I have been in maintainance for many months now and I think people who watch me eat can not tell or even guess that I have had WLS.  I eat what other people eat, though sometimes with changes.  The changes are because I want to make them, not because my VSG tummy requires me to make them.  Sometimes I choose to eat my burger with no bun, or to open my burrito and eat the filling...this is no different then many other non-WLS people may choose to do, so I do not feel self-concious.  If I make my family lasagna for dinner, that is what I eat.  I do not require a special 'diet' and I do not want one.  I chose the VSG so that I could eat less, not so that I could live on a diet forever.  If I see the scale creeping back up, I will cut some carbs but so far I have found a good haealthy balance. 


In many ways, I am lucky because my ghrelin seems to be completely gone, after 17 months, I still have no hunger. It can make things difficult also, without that natural reminder, it is sometimes easy to forget to eat and that is not good either. It takes quite a bit of nutrition to fuel an active adult body.
  

If I was giving advice on the best thing you can do for yourself…it would be to work-out. No gyms or fancy stuff required, just move! I started out walking in the hospital as soon as I woke up after surgery and I feel like I have never stopped. I transitioned onto a recumbent bike in my living room and then 7 months after my surgery, once I had already met my goal weight, I joined a gym. Going to the gym was the hardest thing I have done in years…for some reason I was psycho about it and was almost in tears as I went in to join. I am now addicted to the gym! I found that the energy I get from the other people pushes me to do more, lift more and really build more lean body mass. My body looks better then I could have ever imagined in my wildest dreams AND I am strong and fit. What good is thin without being strong and fit??  

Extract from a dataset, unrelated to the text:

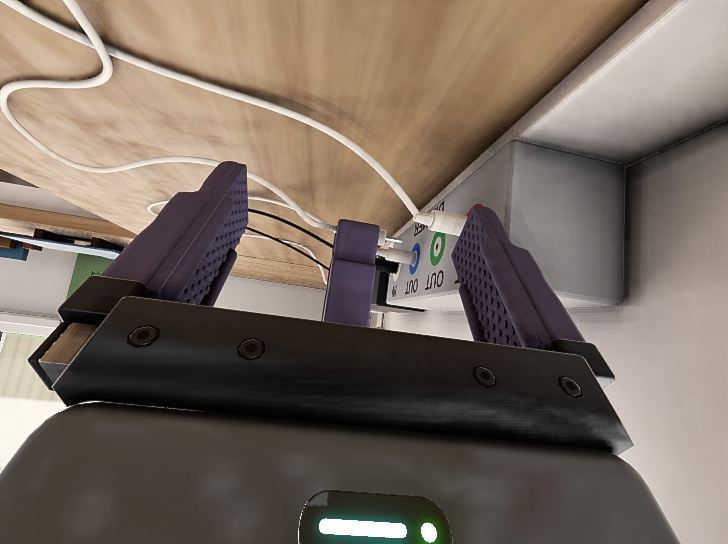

I am a firm believer that we have the ability to change the course of our lives and I am so proud of myself for being brave enough to take such a bold step to change mine! I know my family is proud of me. I know I have taught my children to take control of their own lives no matter what people may think.  

Everyday I make choices…some are good and some are just ok but none of them are bad…they are just my choices! I can live with that!

Thank You

Aug 31, 2008

Dear Dr. Alvarez,

Have I thanked you lately for the wonderful gift you have given me?  Well, my family and I do thank you!!  May God bless you and your family.  Keep helping people to overcome obesity and find their new healthier selves.

Love, Michelle

Long time...no post

Aug 22, 2008

I will make this a quick update.  I keep thinking I will find time to sit down and type a really meaningful 1 plus year post-op update and the time never comes so this will have to do for now.

I have been down to about 133 pounds for quite a while now.  My goal weight was 150.  Sometimes I get down to 128 for a few days but I try not to because I just do not seem to have the same energy when I am that light.

I just got back from a week and a half of camping, boating, fishing, swimming in the Lake and bike riding with my family.  What fun I am able to have now that I am more active and more healthy.  I would have had fun before but it would have been more reading books and being exhausted from getting drug around.  As our oldest duaghter (17 years old) gets older, vacations change...we had so many teenagers coming and going from our campsite that the other campers must have thought I was the mother of a dozen or more kids.  LOL  We stayed close to home to vacation because my husband had to commute in to work a couple days and our 2 younger kids had a karate committment.  What memories we made!

I sometimes want to forget that I was fat and I get tired of the questions about if I lost my excess weight "the natural way" and I know some people are just waiting for me to start to regain.  I try not to get upset with these people and I do pity their ignorance of the obesity problem.  Even though I do not always want to "come out" about my WLS, I still feel that I owe it to obese people to stop perpetuating the myth that diet and exercise alone can always cure obesity.  There is NO SHAME IN WEIGHT LOSS SURGERY!  I made the best choice for me and I want people to know they have options and support, no matter how they chose to lose or not to lose weight.

I really will try to find time to post a more in depth update and some new pictures.  I even have pictures of me in bikinis...who would have ever thought!  I am always more then happy to answer questions.  I check my profile every now and then.


I Survived Spring Break with my Family!

Mar 31, 2008

It's been a long time since I have taken time to post my progress on my weight loss, maintainence and life in general, so here it goes...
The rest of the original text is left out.